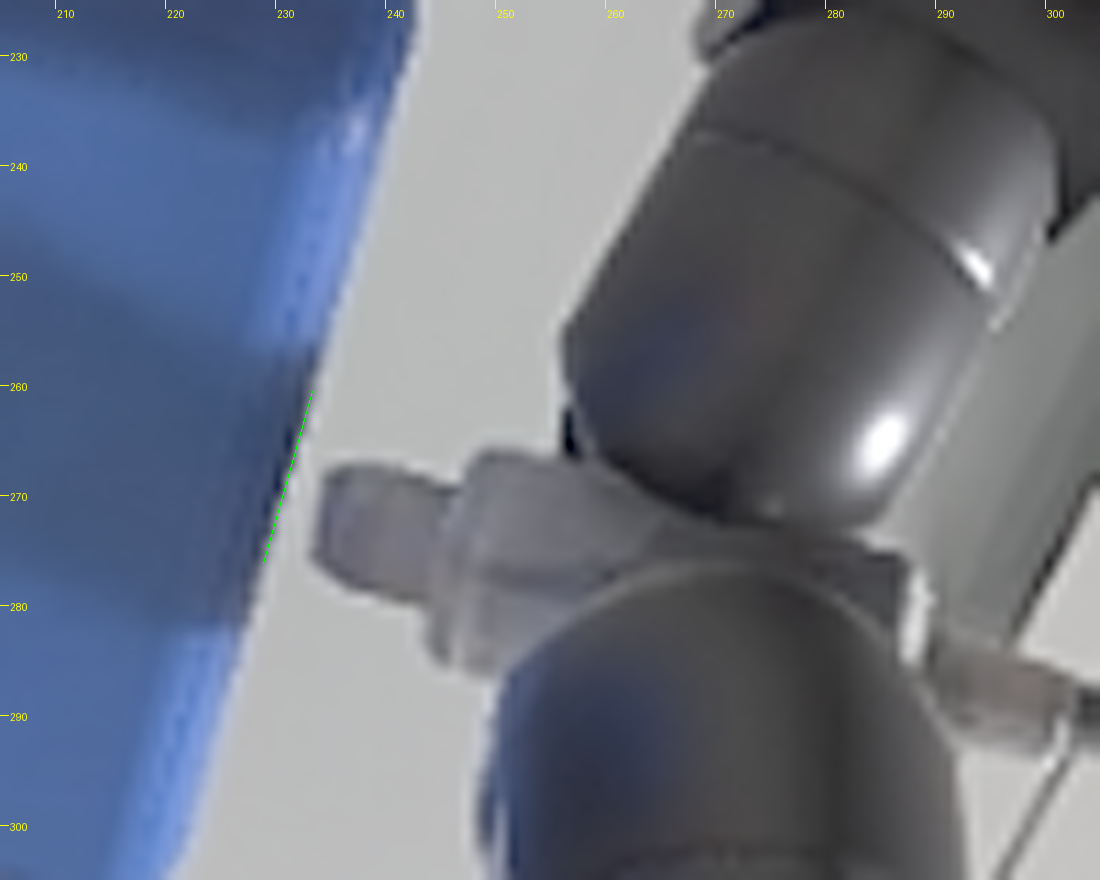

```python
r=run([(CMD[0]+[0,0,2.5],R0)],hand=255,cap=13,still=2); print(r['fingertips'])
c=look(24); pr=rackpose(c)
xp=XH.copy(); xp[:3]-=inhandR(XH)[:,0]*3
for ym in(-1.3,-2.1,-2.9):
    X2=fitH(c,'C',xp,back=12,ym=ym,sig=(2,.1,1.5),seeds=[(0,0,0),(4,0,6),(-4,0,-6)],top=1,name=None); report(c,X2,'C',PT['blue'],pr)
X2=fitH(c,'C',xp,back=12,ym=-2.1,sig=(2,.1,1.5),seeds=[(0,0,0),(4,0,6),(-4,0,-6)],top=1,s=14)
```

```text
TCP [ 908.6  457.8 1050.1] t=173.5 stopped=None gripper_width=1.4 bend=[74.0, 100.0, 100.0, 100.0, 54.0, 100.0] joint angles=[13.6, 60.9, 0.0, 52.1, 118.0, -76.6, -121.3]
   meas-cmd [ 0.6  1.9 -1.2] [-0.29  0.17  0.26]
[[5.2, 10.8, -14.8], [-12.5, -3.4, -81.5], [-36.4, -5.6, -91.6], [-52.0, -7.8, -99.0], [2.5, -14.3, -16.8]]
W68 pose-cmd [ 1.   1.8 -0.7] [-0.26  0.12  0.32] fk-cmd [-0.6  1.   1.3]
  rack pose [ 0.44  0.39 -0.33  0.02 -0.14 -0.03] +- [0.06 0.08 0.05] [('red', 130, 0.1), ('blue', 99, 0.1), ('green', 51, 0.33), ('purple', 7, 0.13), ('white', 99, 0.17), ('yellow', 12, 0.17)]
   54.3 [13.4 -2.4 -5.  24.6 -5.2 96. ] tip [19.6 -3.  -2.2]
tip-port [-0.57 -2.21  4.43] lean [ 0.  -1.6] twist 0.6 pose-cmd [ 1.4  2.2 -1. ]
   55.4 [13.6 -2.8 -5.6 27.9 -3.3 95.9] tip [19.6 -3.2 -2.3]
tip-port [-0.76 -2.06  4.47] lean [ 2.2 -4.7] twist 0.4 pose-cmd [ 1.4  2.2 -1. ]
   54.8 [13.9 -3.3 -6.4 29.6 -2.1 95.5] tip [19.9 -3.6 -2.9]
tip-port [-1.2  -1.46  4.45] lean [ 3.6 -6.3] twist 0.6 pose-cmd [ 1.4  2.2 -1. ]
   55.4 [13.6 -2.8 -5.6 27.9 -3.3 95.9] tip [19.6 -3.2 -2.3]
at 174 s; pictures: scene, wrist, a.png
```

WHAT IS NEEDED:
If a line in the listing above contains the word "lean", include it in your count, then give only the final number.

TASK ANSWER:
3